Indeed, the Fed is targeting the Core PCE, not CPI. However, while a large proportion of PCE components are taken from CPI, some core service components are taken from producer prices (PPI). This is the case for the price of air transport, financial services and hospitalization. And these components had contributed to making core PCE slow more sharply than core CPI at the end of 2023, which had probably contributed to the Fed's more accommodative stance. But January's figures suggest that core PCE should rise at least as strongly as core CPI over the month, which would be a first in four months.
Fig.3 United States: But inflation expectations remain well anchored, allowing the Fed to be patient
- Consumer anticipation, 5-10 years ahead
- Consumer anticipation, 1 year ahead
- Underlying inflation (CPI), year-on-year
As is often the case in the United States, the good news once again comes from consumers. Consumer confidence continued to rebound in February according to the University of Michigan survey, reaching its highest level since mid-2021 (at 79.6pt). This is reassuring after the drop in retail sales in January, as it suggests that consumption remains buoyant thanks to a strong job market and easing inflation fears.
The Fed should be reassured by the fact that household inflation expectations remain well anchored, despite currently high inflation.
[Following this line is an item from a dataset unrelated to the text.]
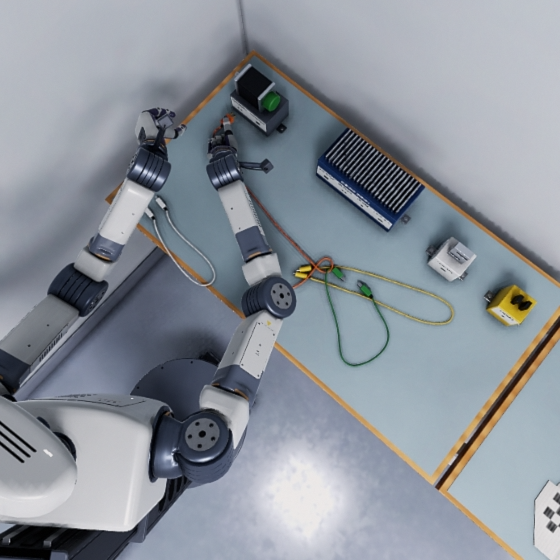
Indeed, household inflation expectations are stable at the start of 2024, after their sharp fall at the end of 2023, at levels in line with their historical averages (3% at 1 year and 2.9% at 5-10 years).
Fig.4 United States: Construction activity disappoints in January
-Driver's license
- Housing starts
US housing starts fell by 15% in January, reversing the strong rebound at the end of 2023, with starts at a 6-month low. That said, this partly reflects a sharp drop in building starts, which are always highly volatile, and the impact of unfavorable weather in January. Single-family housing starts, on the other hand, fell by a more limited 5%, while building permits, less affected by the weather, have remained broadly stable over the past 5 months.
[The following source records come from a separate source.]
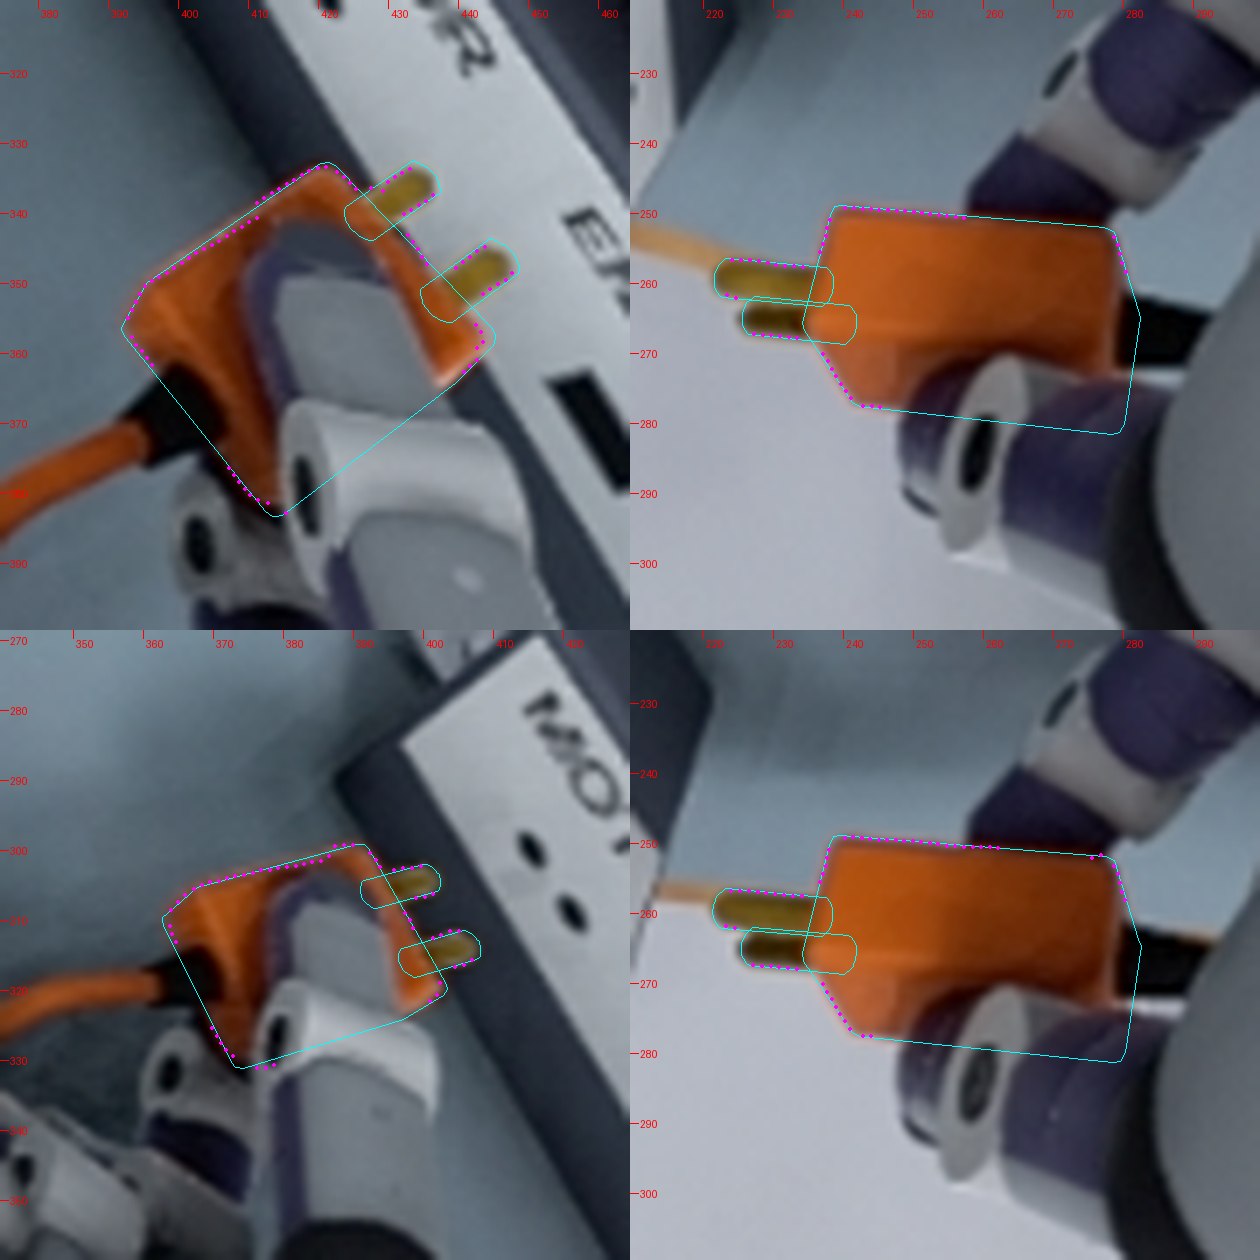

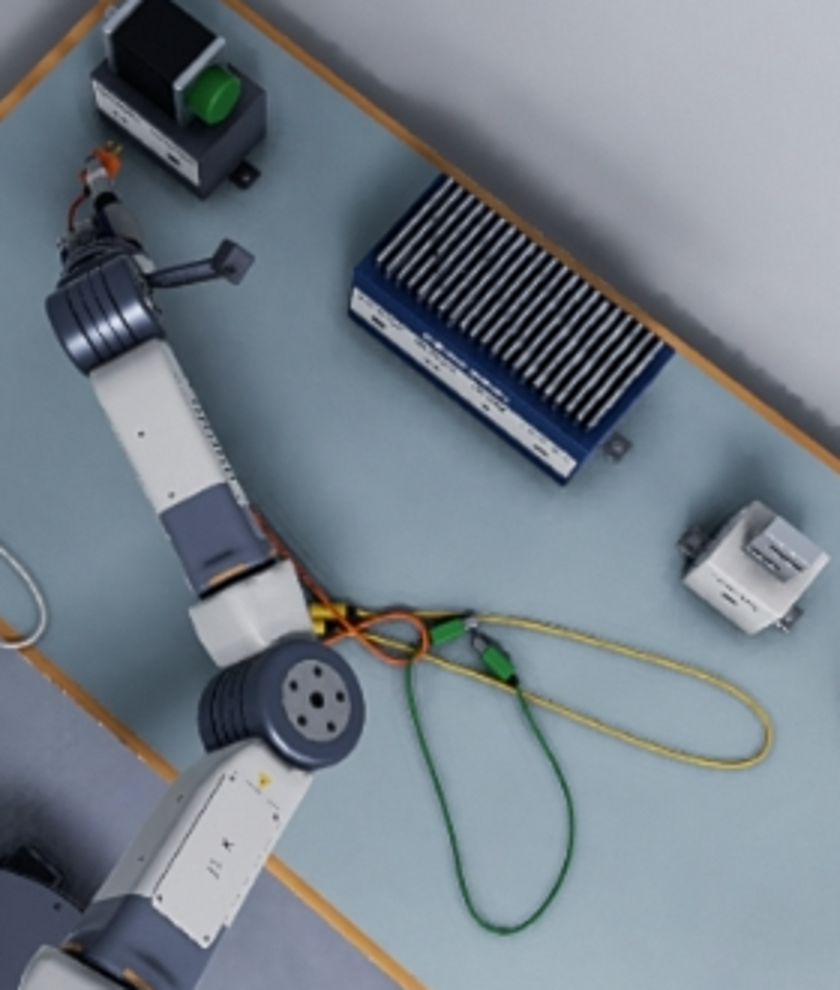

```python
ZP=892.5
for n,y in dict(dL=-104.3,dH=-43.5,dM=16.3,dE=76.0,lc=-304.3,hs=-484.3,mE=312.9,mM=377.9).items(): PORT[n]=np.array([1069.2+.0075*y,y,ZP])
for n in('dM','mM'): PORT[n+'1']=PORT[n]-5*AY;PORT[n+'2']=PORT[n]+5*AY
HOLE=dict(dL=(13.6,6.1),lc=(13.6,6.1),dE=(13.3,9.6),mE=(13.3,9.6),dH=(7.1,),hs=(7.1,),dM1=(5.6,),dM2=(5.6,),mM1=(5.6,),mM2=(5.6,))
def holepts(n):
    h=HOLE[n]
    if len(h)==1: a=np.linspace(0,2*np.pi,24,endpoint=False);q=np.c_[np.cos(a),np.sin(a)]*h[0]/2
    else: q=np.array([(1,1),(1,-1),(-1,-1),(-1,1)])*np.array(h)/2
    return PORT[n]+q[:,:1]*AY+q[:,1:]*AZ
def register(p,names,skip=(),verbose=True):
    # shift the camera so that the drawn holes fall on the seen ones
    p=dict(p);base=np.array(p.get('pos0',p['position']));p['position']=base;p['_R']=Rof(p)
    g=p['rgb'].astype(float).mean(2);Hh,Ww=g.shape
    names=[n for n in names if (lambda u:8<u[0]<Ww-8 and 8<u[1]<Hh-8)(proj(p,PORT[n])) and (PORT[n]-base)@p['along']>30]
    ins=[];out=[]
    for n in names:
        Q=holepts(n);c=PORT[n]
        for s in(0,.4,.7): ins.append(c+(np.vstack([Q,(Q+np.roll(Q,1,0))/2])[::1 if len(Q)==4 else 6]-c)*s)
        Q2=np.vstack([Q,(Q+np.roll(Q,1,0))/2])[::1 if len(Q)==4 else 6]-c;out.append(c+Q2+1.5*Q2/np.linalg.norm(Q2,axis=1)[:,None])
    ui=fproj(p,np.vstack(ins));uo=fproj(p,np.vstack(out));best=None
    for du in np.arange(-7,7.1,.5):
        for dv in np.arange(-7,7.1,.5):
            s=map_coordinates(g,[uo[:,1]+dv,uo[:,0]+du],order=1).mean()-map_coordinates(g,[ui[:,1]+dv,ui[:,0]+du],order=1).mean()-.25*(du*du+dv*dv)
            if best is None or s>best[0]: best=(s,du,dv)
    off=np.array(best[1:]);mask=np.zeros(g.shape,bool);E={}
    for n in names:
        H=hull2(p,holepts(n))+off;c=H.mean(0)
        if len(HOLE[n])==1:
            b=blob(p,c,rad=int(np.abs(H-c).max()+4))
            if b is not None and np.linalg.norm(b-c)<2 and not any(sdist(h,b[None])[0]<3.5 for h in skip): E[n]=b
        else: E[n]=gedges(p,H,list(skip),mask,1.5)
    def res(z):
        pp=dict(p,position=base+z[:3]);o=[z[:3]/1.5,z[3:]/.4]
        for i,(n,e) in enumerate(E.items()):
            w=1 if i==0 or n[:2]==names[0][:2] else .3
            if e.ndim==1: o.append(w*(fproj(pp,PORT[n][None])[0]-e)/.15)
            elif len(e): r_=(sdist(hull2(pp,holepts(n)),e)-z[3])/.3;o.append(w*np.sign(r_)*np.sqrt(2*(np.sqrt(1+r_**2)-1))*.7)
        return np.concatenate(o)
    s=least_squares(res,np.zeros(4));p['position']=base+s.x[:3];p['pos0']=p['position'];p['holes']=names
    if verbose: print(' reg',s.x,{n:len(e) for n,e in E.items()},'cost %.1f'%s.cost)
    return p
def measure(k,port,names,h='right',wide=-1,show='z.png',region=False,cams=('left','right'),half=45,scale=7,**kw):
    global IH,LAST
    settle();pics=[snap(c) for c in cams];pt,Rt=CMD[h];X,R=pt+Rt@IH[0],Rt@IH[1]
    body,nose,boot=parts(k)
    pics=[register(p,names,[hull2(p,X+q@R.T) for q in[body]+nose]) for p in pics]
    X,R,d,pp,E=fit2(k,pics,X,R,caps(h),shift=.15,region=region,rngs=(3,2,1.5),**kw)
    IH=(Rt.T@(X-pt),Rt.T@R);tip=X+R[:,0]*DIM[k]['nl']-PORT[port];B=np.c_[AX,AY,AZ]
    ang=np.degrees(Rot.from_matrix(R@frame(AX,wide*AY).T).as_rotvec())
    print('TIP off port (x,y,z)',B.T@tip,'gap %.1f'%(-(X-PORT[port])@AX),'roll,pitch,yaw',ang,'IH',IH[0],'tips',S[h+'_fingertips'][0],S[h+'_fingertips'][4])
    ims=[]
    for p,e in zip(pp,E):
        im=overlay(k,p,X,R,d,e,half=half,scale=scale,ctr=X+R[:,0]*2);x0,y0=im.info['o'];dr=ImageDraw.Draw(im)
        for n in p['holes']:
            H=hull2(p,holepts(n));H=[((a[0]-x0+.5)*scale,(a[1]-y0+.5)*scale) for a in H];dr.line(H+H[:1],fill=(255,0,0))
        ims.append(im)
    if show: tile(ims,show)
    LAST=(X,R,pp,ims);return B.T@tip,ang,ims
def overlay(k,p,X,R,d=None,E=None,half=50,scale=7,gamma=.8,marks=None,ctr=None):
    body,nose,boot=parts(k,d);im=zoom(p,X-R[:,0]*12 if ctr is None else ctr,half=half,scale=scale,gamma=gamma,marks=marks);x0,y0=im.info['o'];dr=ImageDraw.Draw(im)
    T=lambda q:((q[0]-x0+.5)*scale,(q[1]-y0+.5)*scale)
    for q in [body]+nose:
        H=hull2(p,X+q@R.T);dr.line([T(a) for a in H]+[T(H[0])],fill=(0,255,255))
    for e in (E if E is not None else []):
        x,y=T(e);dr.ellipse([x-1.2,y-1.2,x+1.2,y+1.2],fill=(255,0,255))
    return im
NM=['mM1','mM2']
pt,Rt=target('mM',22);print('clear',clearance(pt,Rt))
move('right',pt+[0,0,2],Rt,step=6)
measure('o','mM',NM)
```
Fig.5 United States: But the outlook for real estate remains slightly favorable
-Building permits - single-family homes
- Promoter confidence (d)
In fact, building permits for single-family homes, the series that best reflects the trend in real estate activity, continue to pick up gradually in early 2024. Furthermore, promoter confidence continued to rebound in February despite the further rise in mortgage rates since the beginning of the month, while remaining close to neutral.
All in all, in our view, the disappointing US activity figures for January (retail sales, industrial production, construction, etc.) reflect more a temporary breather after several months of strong activity than a change in trend. Especially as January's figures are likely to be impacted by residual seasonal effects and by inclement weather. But it also shows that US growth is likely to slow after an exceptional second half of 2023, and that the risk of a more abrupt slowdown cannot be totally ruled out for the coming months.